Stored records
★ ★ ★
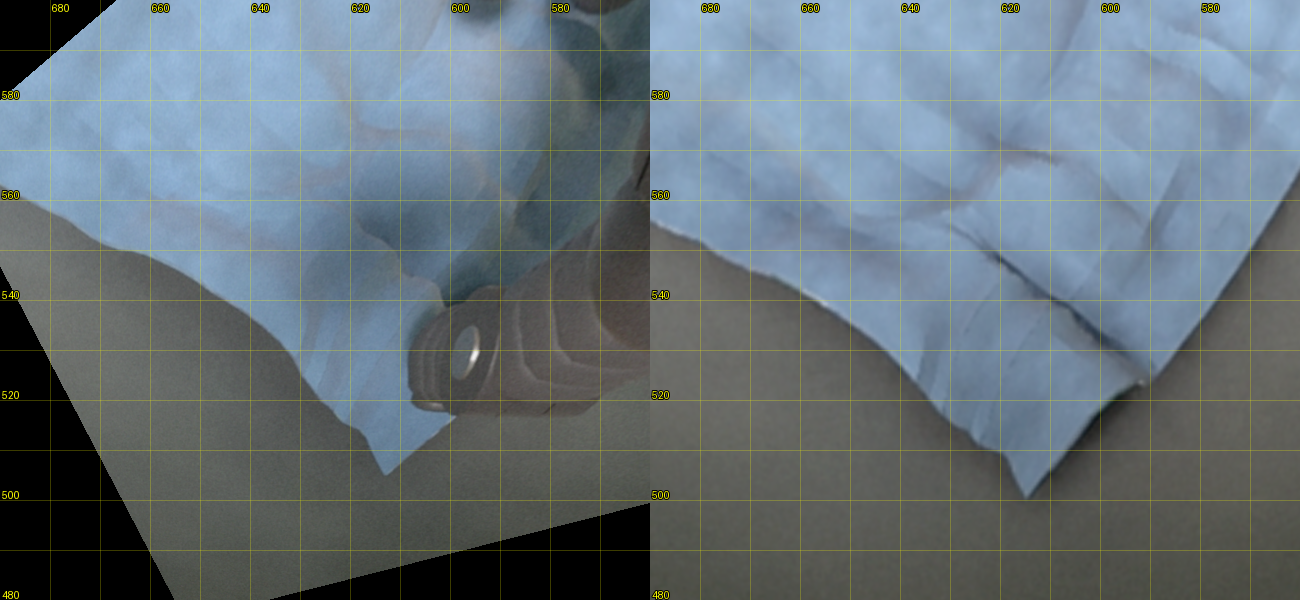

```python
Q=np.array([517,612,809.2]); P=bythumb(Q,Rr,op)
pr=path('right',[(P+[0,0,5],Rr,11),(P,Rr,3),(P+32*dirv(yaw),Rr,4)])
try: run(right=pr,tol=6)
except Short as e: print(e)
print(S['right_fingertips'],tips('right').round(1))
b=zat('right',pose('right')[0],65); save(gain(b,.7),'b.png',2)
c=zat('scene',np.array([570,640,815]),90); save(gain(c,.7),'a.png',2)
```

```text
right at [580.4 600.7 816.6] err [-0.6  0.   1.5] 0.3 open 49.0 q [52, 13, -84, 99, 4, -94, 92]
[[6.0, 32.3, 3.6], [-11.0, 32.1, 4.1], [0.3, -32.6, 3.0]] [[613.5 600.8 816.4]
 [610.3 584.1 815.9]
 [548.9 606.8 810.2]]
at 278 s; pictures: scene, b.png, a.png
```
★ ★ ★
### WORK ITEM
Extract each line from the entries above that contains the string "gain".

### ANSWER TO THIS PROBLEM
b=zat('right',pose('right')[0],65); save(gain(b,.7),'b.png',2)
c=zat('scene',np.array([570,640,815]),90); save(gain(c,.7),'a.png',2)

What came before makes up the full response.